Captain Henry Dinger of the Boise Fire and Rescue Team says it's very common for dumbasses to start hitting the river in early June. "We usually rescue at least three or four dumbasses every year before we officially open the river for floating," he says. "But those are just the biggest dumbasses. The regular dumbasses are too lazy to come out until July, and we rescue a whole bunch of them from July until September."

Upton says he is particularly stoked about trying out a new floating technique called 'swiping', which involves steering your raft to the side of the river and then holding onto the overhanging branches while using your legs to keep the raft from being taken by the current. Upton says he learned about this technique from his dumbass friend Jack, who lives in Boulder.

"It's a total rush," says Upton, "and it'll be so much better with the gnarly crapload of water they're letting out of Lucky Peak. This is going to be the best float ever."

Category: Sports/Outdoors
BSU Student Has Worst French Accent Ever

BSU French Professor Sophie Renoir thought she had heard it all in her 24 years of teaching the French language to American college students. Then Meridian native Tracy Smith enrolled in her summer session of Advanced Oral French.

"The first time Tracy spoke, I thought it was a joke," says Renoir, who spent six years studying at the Sorbonne in Paris and has a PhD in French from Yale. "But then she kept talking and I realized that she really and truly has the absolute worst French accent I have ever heard. It's like she's not even trying. George W. Bush would have a better French accent. It makes me wonder what she hears when she listens to music."

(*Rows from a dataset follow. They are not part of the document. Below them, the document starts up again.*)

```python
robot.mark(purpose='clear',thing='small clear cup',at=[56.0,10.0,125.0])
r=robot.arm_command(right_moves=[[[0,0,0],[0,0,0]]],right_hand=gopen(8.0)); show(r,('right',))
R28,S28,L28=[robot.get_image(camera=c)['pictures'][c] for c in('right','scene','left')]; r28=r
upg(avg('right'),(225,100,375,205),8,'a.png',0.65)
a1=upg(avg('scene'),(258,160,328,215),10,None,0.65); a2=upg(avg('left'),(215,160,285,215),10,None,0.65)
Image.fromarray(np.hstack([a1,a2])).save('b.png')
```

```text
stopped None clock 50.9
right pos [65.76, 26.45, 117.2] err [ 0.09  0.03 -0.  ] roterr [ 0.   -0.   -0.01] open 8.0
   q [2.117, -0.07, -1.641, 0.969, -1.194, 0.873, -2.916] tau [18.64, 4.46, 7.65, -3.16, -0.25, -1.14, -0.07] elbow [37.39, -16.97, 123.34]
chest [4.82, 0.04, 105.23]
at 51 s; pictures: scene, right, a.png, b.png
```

Smith says she fell in love with French in high school, and she loves wearing berets and writing letters to Laurent, her French pen pal who lives in Lyon. "I have such a great time learning the language," Smith says. "It'll be so much fun to go to France soon and show all the people there that not all Americans are uncultured pigs. I especially want to talk to them about wine."

Despite her student's enthusiasm about her foreign language studies, Professor Renoir says she is prepared to give Smith very low grades to discourage her from ever going to a French-speaking country.

"How she got this far in her French studies is beyond me," says Renoir. "Previous teachers probably passed her just so they would never have to hear her speak again, and that's tempting, believe me. After she speaks I feel compelled to go to my office and write apology letters to the French ambassador, the French president, and the Victor Hugo estate because no one has ever butchered their language so badly. If she ever goes to Paris, I fear we might have an international incident."